Apply is a convenience function, so there are situations where the overhead is negligible enough to forgive. It really depends on how many times the function is called.
Functions that are Vectorized for Series, but not DataFrames
What if you want to apply a string operation on multiple columns? What if you want to convert multiple columns to datetime? These functions are vectorized for Series only, so they must be applied over each column that you want to convert/operate on.
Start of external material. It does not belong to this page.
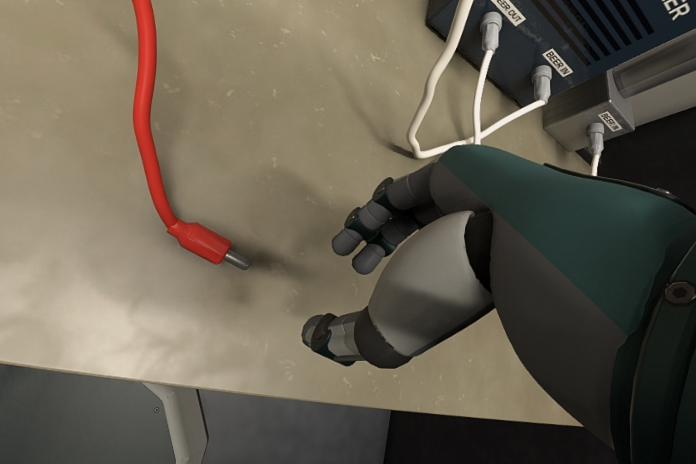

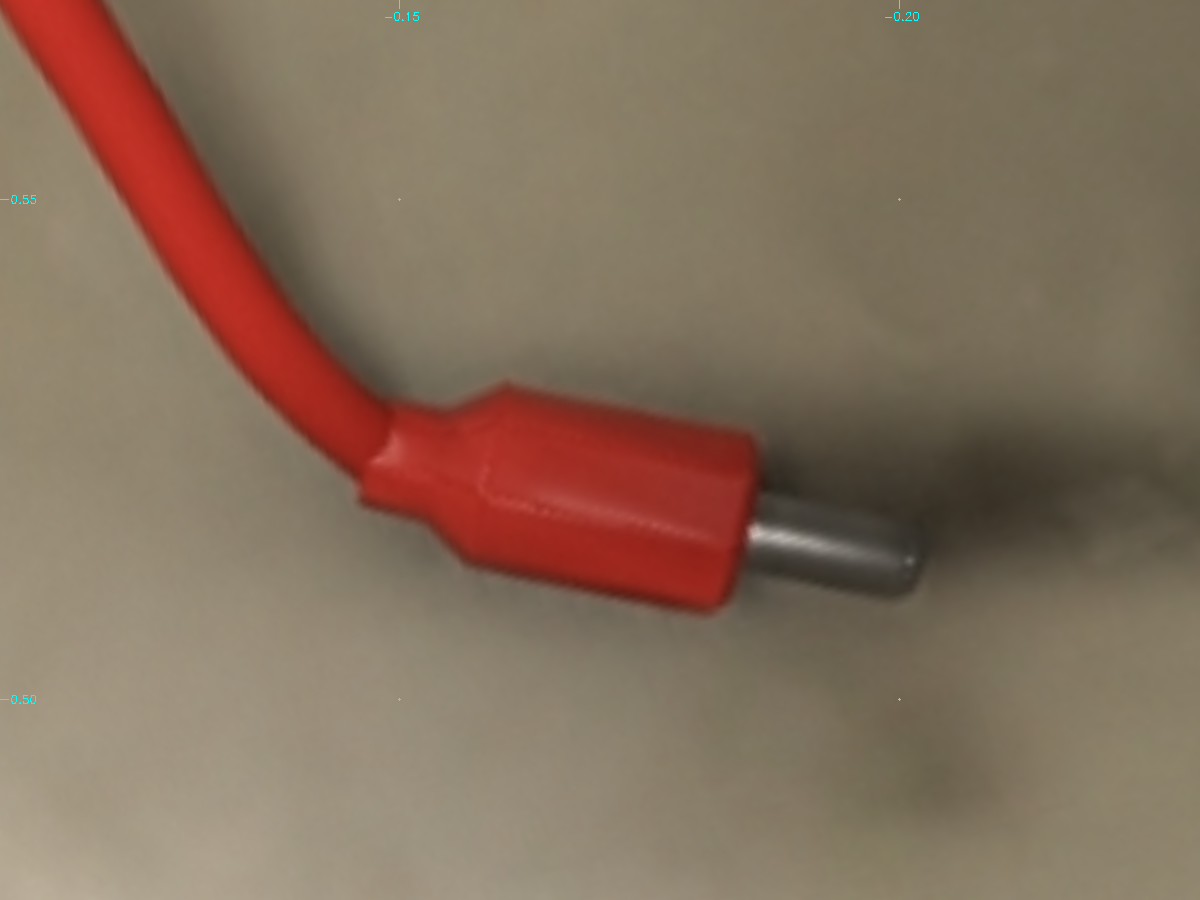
Note that it would also make sense to stack, or just use an explicit loop. All these options are slightly faster than using apply, but the difference is small enough to forgive.
%timeit df.apply(pd.to_datetime, errors='coerce')
%timeit pd.to_datetime(df.stack(), errors='coerce').unstack()
%timeit pd.concat([pd.to_datetime(df[c], errors='coerce') for c in df], axis=1)
%timeit for c in df.columns: df[c] = pd.to_datetime(df[c], errors='coerce')
5.49 ms ± 247 µs per loop (mean ± std. dev. of 7 runs, 100 loops each)
3.94 ms ± 48.1 µs per loop (mean ± std. dev. of 7 runs, 100 loops each)
3.16 ms ± 216 µs per loop (mean ± std. dev. of 7 runs, 100 loops each)
2.41 ms ± 1.71 ms per loop (mean ± std. dev. of 7 runs, 1 loop each)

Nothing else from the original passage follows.